Приехал. В коммуналке пусто, коридор темный. Он сам дверь открыл, в одних трусах, тощий, на груди крест – я и не знал, что он верующий, да тогда многие о Боге вспоминать начали... Да. Ну пошли в комнату, я тоже до трусов разделся сразу, лето было жуткое, горело все, по Красной площади дым полз... Сели, он пива налил из здоровой банки – с утра, значит, смотался, у него там рядом пивная была, под шашлычной. Совершенно трезвый, как стекло, и видно, что и вчера не пил. Шедевр его у стены все так же простынями закрыт. И он даже не собирается вроде его показывать, а начинает делиться своими сердцестрадательными печалями.
– Извини, – говорит, – я знаю, что у тебя своих неприятностей хватает. Но мне поговорить последнее время не с кем. Мужики не понимают. Чего, удивляются, ты маешься? Ну есть у тебя баба, в живописи понимает, не посторонняя, и кирнуть с нею можно, и с квартирой, обеспеченная; есть у тебя подруга, хорошая, милая девка, на шею не лезет, скандалов не устраивает... Ну и люби ты их потихоньку, тем более – проблемы с хатой нет, и радуйся жизни. А я не могу, ты понимаешь? Раньше мог, а теперь – всё. Тошно... И Наталью бросить не могу, она с каждым днем сдает, старая стала, глаза больные, пустые... А ведь мы с нею восемь лет, она всё видит, и работать по-настоящему учила, и кормила. Большим художником меня считает... И с Ленкой (это я впервые имя той, с глазами, услышал) не могу расстаться. И не хочу, понимаешь?! Это, может, в последний раз Бог дал. Упущу – до смерти самой жалеть буду... Ты, наверное, думаешь, просто нашел дурак лысый красивую ссыкушку, и мозги она ему затрахала? Ты ведь представить не можешь, что я уже и глаз ее почти не замечаю. Просто она... ну... ну, представь, вот вроде нас с тобой. Всё то же самое любит и понимает, представляешь? Хотя ведь не художница, и джаз-то слушать недавно научилась... Знаешь, она на пятнадцать лет младше нас, а мне иногда кажется, что я ее и в «Молодежном» встречал, и на Маяковке вечерами в шестьдесят первом... Вот. Что делать? Не знаю... Херово мне, так херово – сил нет. Говорить противно, а скажу: я ведь с Натальей уж и от постели нормальной отвык. Лежит, городит что-то, вся в слова вышла... А пьяная – так и заснет... А с Ленкой потом стыдно... Ну? Думаешь, чокнулся?

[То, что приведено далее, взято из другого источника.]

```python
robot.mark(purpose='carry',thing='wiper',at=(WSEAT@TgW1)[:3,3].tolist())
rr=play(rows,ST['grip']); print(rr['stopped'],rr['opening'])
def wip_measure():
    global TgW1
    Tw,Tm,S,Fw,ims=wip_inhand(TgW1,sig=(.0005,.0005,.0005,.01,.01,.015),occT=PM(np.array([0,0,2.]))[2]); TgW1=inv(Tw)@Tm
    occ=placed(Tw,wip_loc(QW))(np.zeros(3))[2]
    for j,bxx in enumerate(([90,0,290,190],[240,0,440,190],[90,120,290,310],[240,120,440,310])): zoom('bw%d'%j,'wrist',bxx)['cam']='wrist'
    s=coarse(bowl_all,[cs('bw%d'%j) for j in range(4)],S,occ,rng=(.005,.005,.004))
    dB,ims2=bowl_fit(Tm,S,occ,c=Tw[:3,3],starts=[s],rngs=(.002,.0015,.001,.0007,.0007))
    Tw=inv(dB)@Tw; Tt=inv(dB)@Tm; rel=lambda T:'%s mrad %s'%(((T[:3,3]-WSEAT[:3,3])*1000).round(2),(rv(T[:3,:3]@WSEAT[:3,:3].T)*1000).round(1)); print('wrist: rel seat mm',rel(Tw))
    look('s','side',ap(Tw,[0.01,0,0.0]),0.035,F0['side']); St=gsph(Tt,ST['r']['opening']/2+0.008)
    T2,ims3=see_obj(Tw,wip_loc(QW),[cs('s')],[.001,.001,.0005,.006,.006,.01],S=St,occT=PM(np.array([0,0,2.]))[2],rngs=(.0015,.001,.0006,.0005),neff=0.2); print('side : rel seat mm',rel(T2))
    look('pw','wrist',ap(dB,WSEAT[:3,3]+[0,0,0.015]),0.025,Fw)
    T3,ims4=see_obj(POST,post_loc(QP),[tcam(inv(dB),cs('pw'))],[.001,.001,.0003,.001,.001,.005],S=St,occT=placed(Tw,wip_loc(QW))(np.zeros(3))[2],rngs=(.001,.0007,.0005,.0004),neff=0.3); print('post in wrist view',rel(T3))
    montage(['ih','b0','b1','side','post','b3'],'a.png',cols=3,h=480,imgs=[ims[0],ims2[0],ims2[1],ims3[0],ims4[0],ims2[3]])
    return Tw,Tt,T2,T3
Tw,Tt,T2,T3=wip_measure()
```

Рассказывал он это, курил «Шипку» одну за другой, аж в мундштуке свистело... А я его не понимал тогда. Ох, и глуп же я тогда был – страшно подумать! Сказали б мне: вот, женись немедля на этом помеле и проживешь с ним всю жизнь, зато уедешь через неделю, потому что у помела паспорт итальянский и связи в конторе глубокого бурения, – женился бы! Ей-богу... Хотя к тому времени уже был холостяк непоколебимый, стойкий, как партизан, как хрен на рассвете. Принцип даже имел: два раза с одной поспать – все равно что два раза один шашлык прожевать. Вот был урод-то, а?
Не понимал я его. И он, конечно, это чувствовал, а поговорить-то про болезни хочется... Я молчу, лицо приличное делаю, курим, пиво допиваем. Он спохватился.
– А у тебя-то как? – спрашивает. – Я слышал, в глухом отказе, и на Пушкинской уже ходил, и в приемной сидел, и в пресс-конференциях участвовал? Без толку?
– Да, – говорю. – Могу гордиться собой. Скромный лабух, музыку толстых всю жизнь играю, а нужен оказался стране – во, до укачки! Оркестру драному не нужен, понял, а народу в целом – необходим. Не можем разойтись, не дают они мне развода. Хорошо хоть алименты уже не требуют, отменили, а то мне знаешь сколько пришлось бы заплатить за диплом мой строительный, остро необходимый в условиях ихней безработицы? Шесть с лишним кусков... В общем, ситуация вроде твоей: люблю одну, живу с другой.